How long keto dessert bars keep (room temp, fridge, freezer)
Use this as a simple guide, then trust your senses. If it smells off or the surface looks wet or slimy, toss it.
| Bar type | Best storage spot | Time |
|---|---|---|
| Dry cookie-style bars (no dairy frosting) | Room temp, airtight | Up to 2 days |
| Dairy-based bars | Fridge, airtight | Up to 5 days |
Enjoy!
These 50 Mediterranean keto dessert bar recipes prove you don’t need sugar or flour to get rich flavor and a satisfying bite. Between nutty crusts, bright citrus custards, and creamy cheesecake squares, you can stay low-carb while still enjoying low carb desserts that feel like a treat, not a compromise.

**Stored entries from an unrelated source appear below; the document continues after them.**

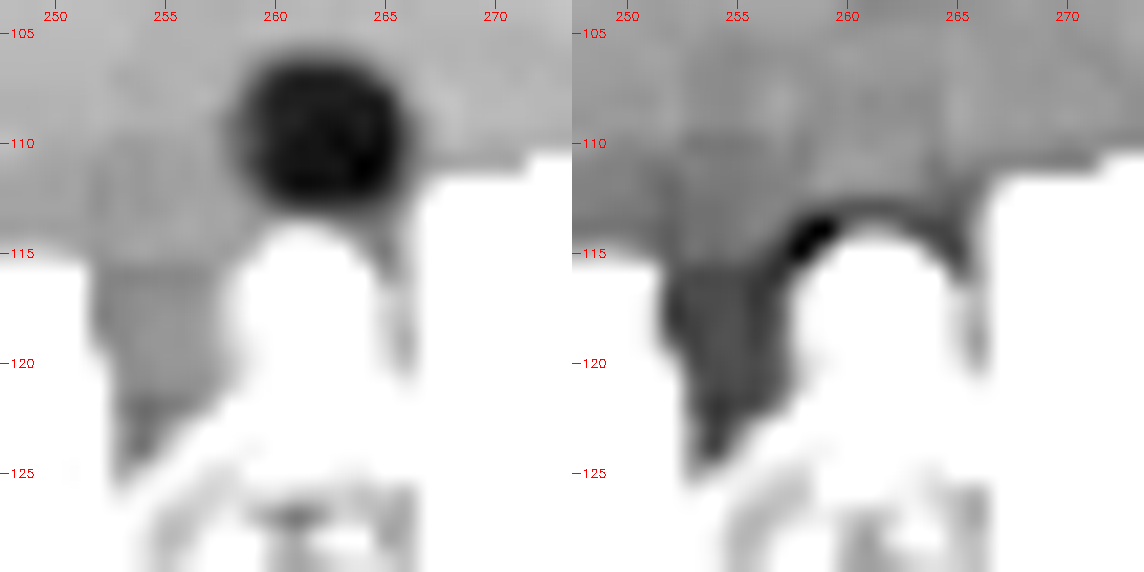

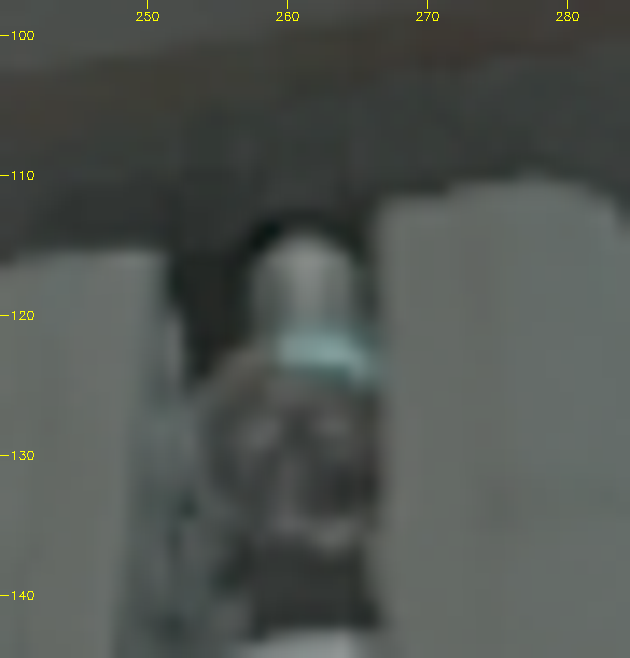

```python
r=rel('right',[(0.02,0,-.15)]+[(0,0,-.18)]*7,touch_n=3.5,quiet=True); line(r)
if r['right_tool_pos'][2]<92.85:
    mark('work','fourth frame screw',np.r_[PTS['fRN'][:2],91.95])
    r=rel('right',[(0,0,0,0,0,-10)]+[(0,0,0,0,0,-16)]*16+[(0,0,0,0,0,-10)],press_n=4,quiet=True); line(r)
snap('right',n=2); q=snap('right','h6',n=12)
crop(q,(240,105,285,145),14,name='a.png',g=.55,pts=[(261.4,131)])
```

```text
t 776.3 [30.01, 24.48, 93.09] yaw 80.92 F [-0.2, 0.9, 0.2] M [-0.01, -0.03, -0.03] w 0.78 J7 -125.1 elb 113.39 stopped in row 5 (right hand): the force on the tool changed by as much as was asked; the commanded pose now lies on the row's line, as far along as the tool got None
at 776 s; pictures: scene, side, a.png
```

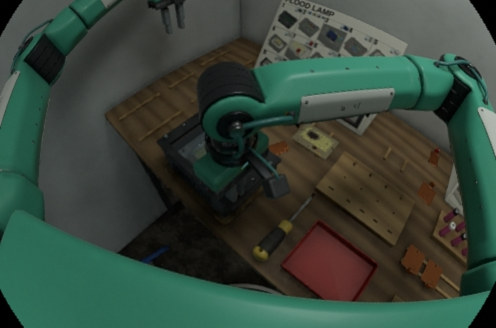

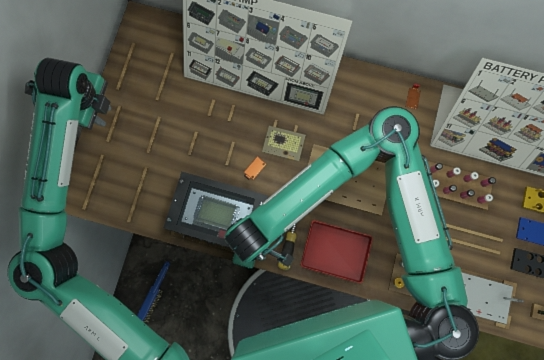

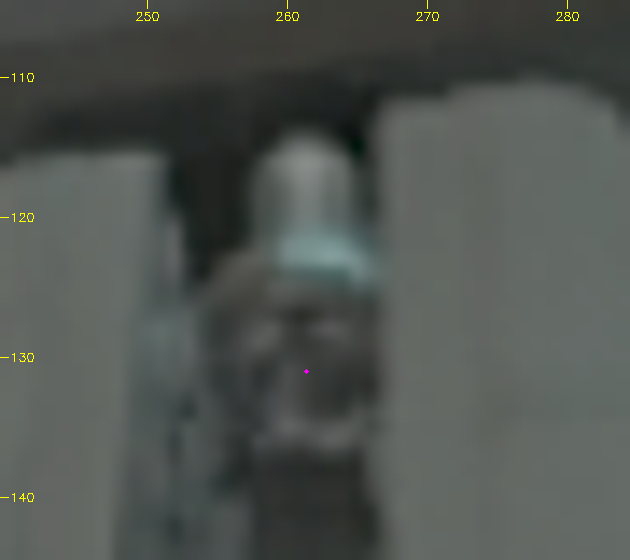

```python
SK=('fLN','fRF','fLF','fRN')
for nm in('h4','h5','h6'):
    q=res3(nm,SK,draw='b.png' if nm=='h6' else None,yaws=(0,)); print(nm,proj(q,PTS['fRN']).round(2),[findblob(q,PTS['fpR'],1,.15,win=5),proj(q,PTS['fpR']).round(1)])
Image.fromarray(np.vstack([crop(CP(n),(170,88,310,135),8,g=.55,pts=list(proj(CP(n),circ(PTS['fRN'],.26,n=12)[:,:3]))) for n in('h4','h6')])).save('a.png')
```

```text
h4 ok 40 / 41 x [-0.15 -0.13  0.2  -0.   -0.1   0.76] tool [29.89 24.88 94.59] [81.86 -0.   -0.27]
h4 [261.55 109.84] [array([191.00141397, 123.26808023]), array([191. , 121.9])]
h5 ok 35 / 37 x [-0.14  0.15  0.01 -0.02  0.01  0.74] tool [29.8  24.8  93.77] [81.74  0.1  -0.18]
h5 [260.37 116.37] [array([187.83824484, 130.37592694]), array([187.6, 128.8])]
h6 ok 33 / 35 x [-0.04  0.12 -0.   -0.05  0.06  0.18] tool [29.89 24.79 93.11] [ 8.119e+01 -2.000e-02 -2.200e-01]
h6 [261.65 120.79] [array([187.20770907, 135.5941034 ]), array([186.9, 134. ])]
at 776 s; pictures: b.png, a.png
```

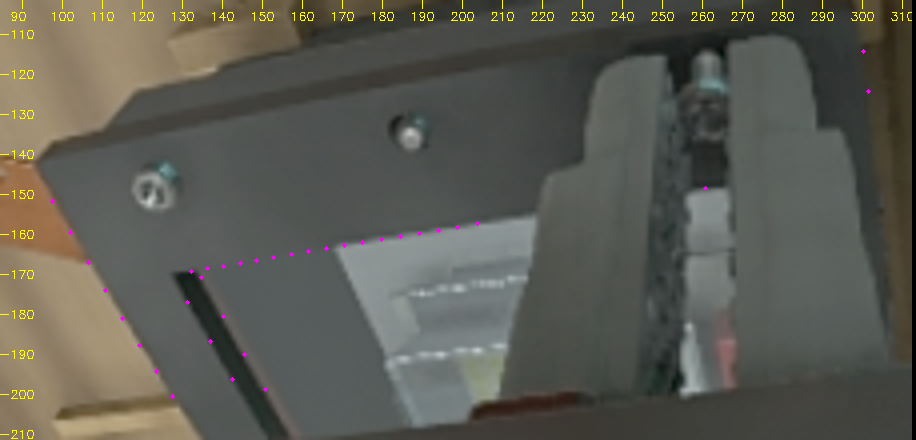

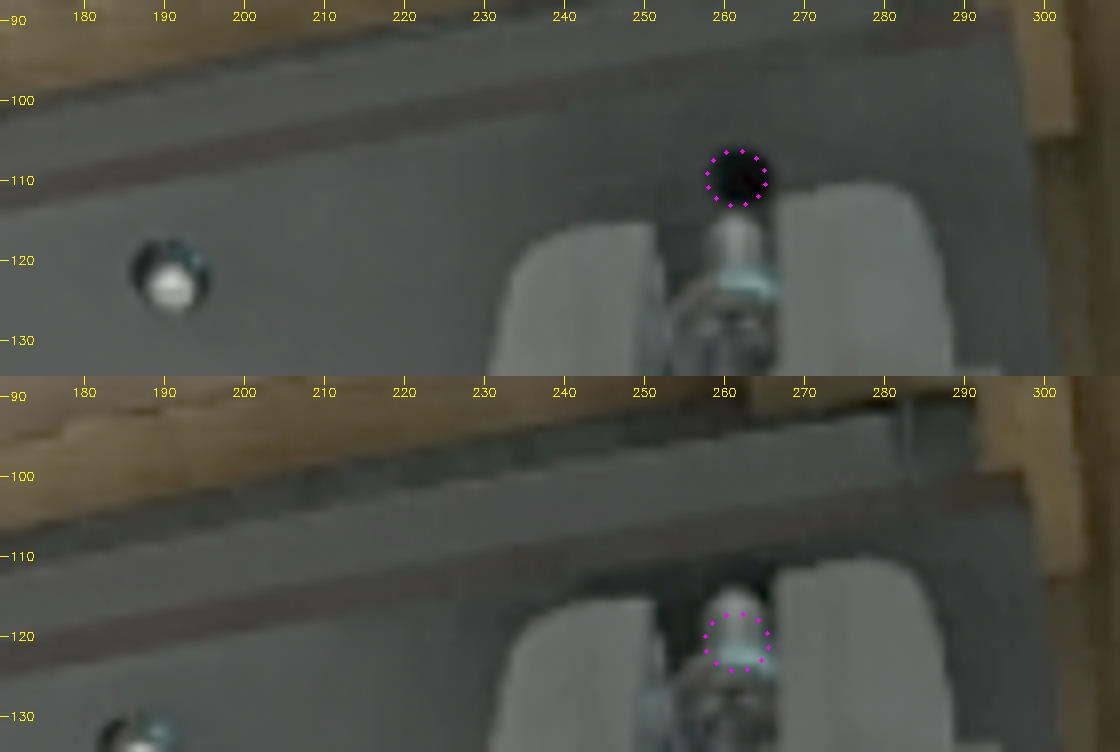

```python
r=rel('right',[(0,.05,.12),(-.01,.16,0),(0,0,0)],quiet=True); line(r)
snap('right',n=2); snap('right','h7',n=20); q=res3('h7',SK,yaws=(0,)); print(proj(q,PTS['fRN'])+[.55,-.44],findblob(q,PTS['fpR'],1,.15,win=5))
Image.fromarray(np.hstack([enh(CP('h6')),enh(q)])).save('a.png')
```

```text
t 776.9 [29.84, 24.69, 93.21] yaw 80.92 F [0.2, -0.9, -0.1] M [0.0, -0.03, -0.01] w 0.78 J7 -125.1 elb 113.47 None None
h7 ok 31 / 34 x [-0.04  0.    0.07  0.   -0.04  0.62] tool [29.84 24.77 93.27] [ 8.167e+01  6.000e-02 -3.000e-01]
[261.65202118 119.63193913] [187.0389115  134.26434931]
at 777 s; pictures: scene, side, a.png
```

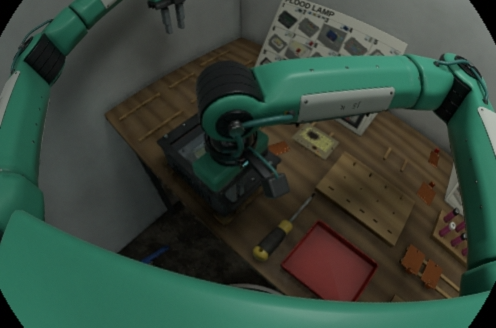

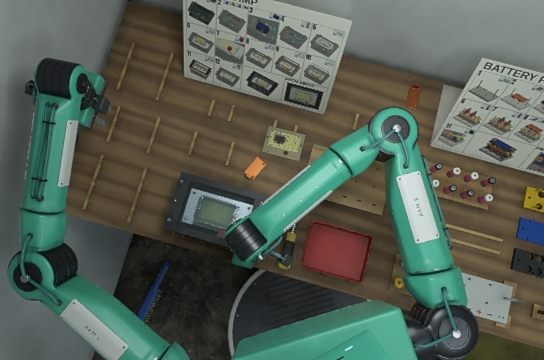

To start simple, pick three: 1 baked bar for that warm, cookie-like crumb, 1 no-bake bar for an easy press-and-chill win, and 1 frozen bar for a quick grab from the freezer. Then cut consistent portions every time, because bar size is the fastest way macros drift from what you planned.
For serving, keep it classic and unfussy. Pair a square with espresso, mint tea, or Greek coffee, then finish with crushed pistachios or a pinch of lemon zest to make the flavors pop. After that, stash extras in the fridge or freezer so you always have a low-carb option ready.
Save this post, and try one new Mediterranean keto dessert bars each week. These sugar free delights, including our keto lemon bars, fit perfectly into a balanced lifestyle. Enjoy these keto lemon bars or other sugar free treats as part of a balanced lifestyle. They make a great low carb dessert option for any occasion.